Rok Kidrič

Personal information
- Date of birth: 27 April 1995 (age 30)
- Place of birth: Celje, Slovenia
- Height: 1.96 m (6 ft 5 in)
- Position(s): Forward

Youth career
- 0000–2013: Celje

Senior career*
- Years: Team / Apps / (Gls)
- 2014–2015: Celje / 0 / (0)
- 2014: → Šmartno (loan) / 23 / (5)
- 2015: → Dravinja (loan) / 11 / (2)
- 2015–2016: Drava / 20 / (6)
- 2016–2017: Dob / 24 / (19)
- 2017–2018: Ankaran / 10 / (2)
- 2018–2019: Aluminij / 32 / (10)
- 2019: Olimpija / 21 / (3)
- 2020: Boluspor / 14 / (1)
- 2020–2021: Bravo / 19 / (2)
- 2021: Aluminij / 19 / (2)
- 2022–2025: Puszcza Niepołomice / 38 / (9)

= Rok Kidrič =

Slovenian footballer (born 1995)

Rok Kidrič (born 27 April 1995) is a Slovenian professional footballer who plays as a forward.

==Early life==
Kidrič was born on 27 April 1995. Born in Celje, he is a native of Mestinje.

==Career==
Kidrič started his career with NK Celje in 2014. Unused, he was loaned the same year to Slovenian side Šmartno, where he made twenty-three league appearances and scored five goals. Six months later, he was sent on loan to Dravinja, where he made eleven league appearances and scored two goals. Ahead of the 2015–16 season, he signed for Drava, where he made twenty league appearances and scored six goals, before signing for Ankaran in 2016, where he made twenty-four league appearances and scored nineteen goals.

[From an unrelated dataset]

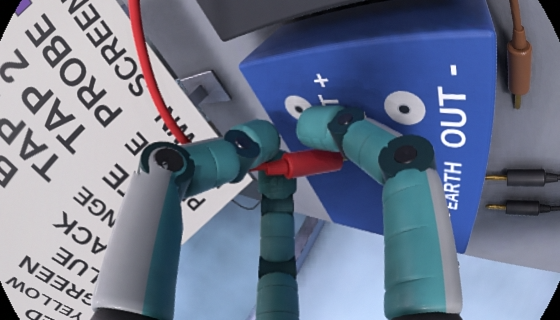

One year later, he signed for Aluminij, where he was regarded as one of the club's most important players while playing for them and made thirty-two league appearances and scored ten goals. Subsequently, he signed for Slovenian side Olimpija in 2019, where he made twenty-one league appearances and scored three goals. The next year, he moved abroad for the first time by signing for Turkish side Boluspor, where he made fourteen league appearances and scored once. During the summer of 2020, he returned to his country and signed for Bravo, where he made nineteen league appearances and scored two goals. Following his stint there, he signed for Polish side Puszcza Niepołomice, helping the club achieve promotion from the second tier to the top flight.

==Style of play==
Kidrič plays as a forward and is left-footed. Polish news website iGol.pl wrote in 2023 that he "is very useful in set pieces... is useful not only when the ball is crossed into the penalty area. He gives a lot of possibilities in the play".